KlassenLos! Ein Aufruf zur Debatte

Anne Seeck/Gerhard Hanloser/Peter Nowak/Harald Rein/Thilo Broschell: »KlassenLos: Sozialer Widerstand von Hartz IV bis zu den Teuerungsprotesten«. Die Buchmacherei 2024. 256 S., 12€. Der Herausgeberkreis steht ausdrücklich für Diskussionsrunden zur Verfügung und ist unter reinharald@outlook.de zu erreichen.

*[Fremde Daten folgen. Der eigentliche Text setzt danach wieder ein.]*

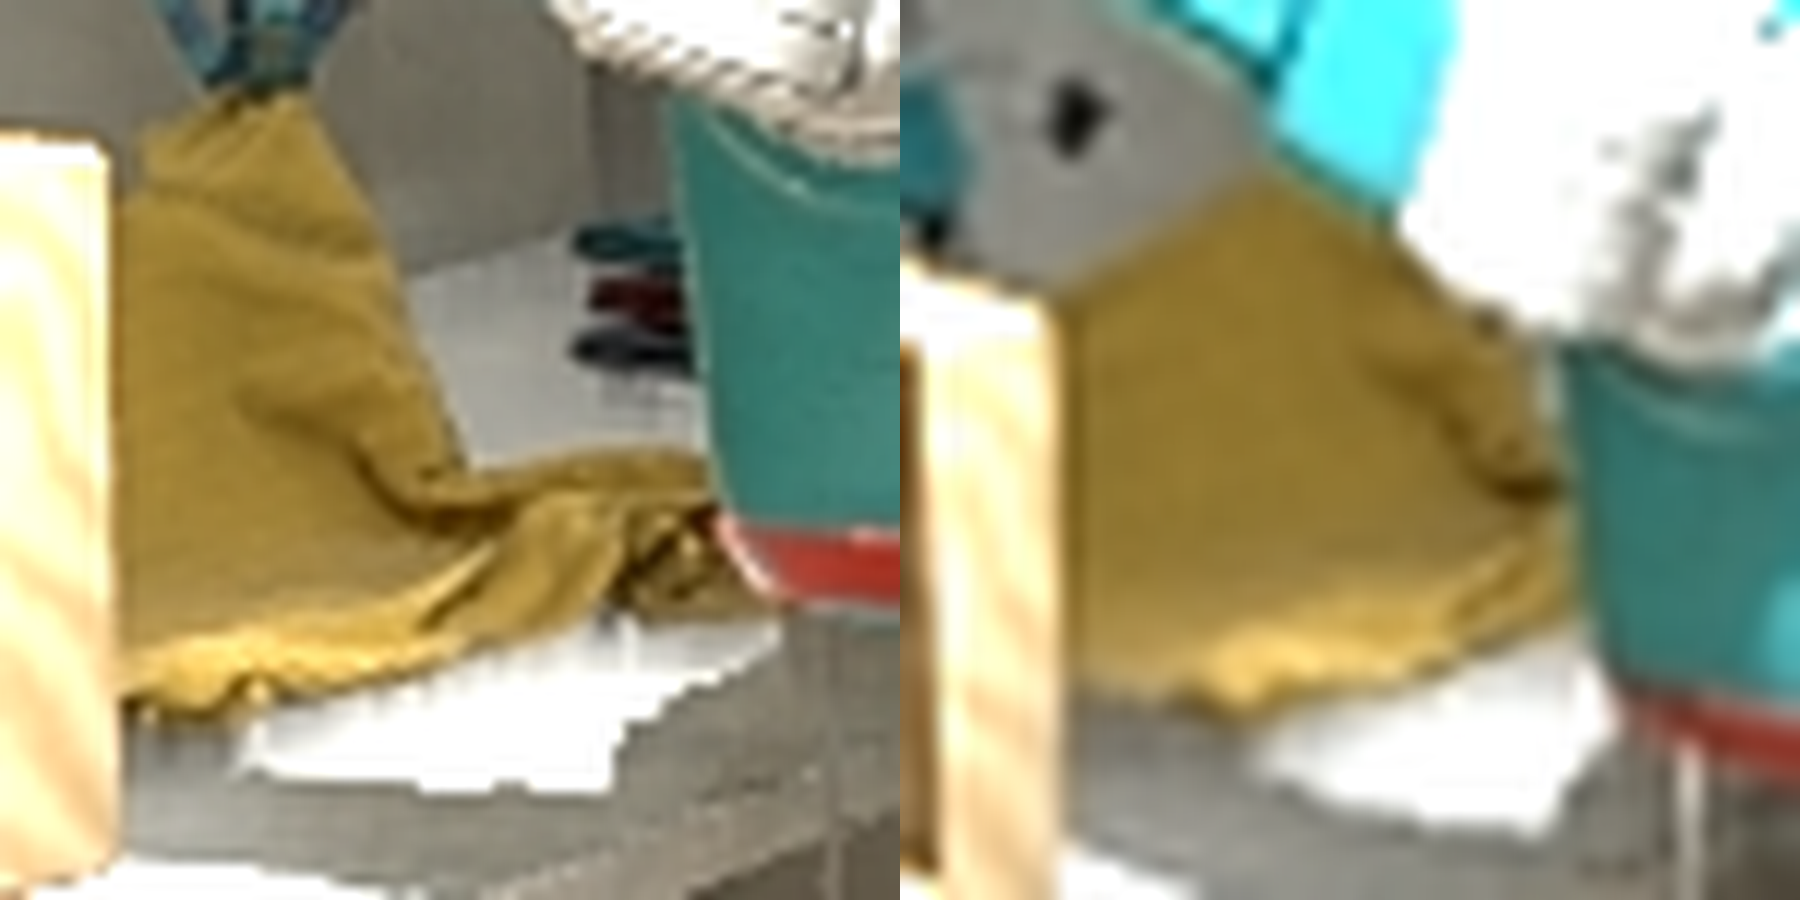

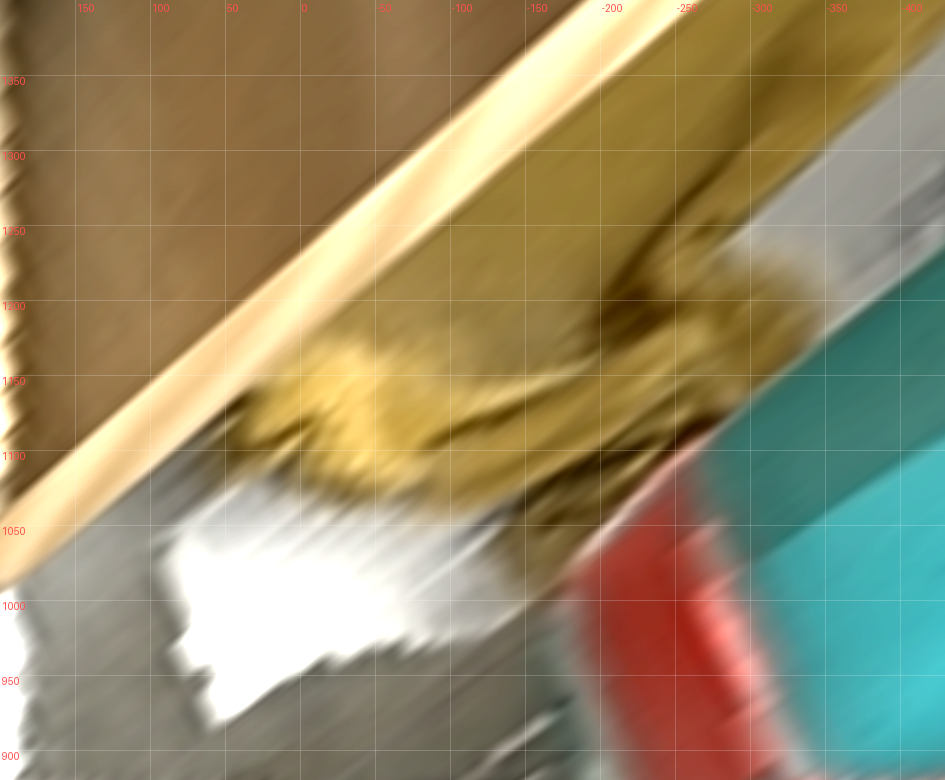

Die Rechte auf dem Vormarsch, eine zersplitterte Linke in der Krise: destruktive gesellschaftliche Entwicklungen, prekäre Alltagserfahrungen und mannigfaltige Überwältigungen wie Kriege, Corona und Klimakatastrophe tragen nicht zur Stärkung linker Bewegungen bei – im Gegenteil. Substanzielle emanzipatorische Ansprüche und gesellschaftliche Bewegungen werden immer weiter marginalisiert. Während das Corona-Dilemma noch nachklingt und linke Milieus Aufarbeitung und Selbstkritik scheuen, reiben sich linke publizistische Stimmen in einem fruchtlosen für und wider bei der Beurteilung aktueller militärischer Krisenherde (Stichworte Ukraine, Gaza) auf. Resultat ist ein …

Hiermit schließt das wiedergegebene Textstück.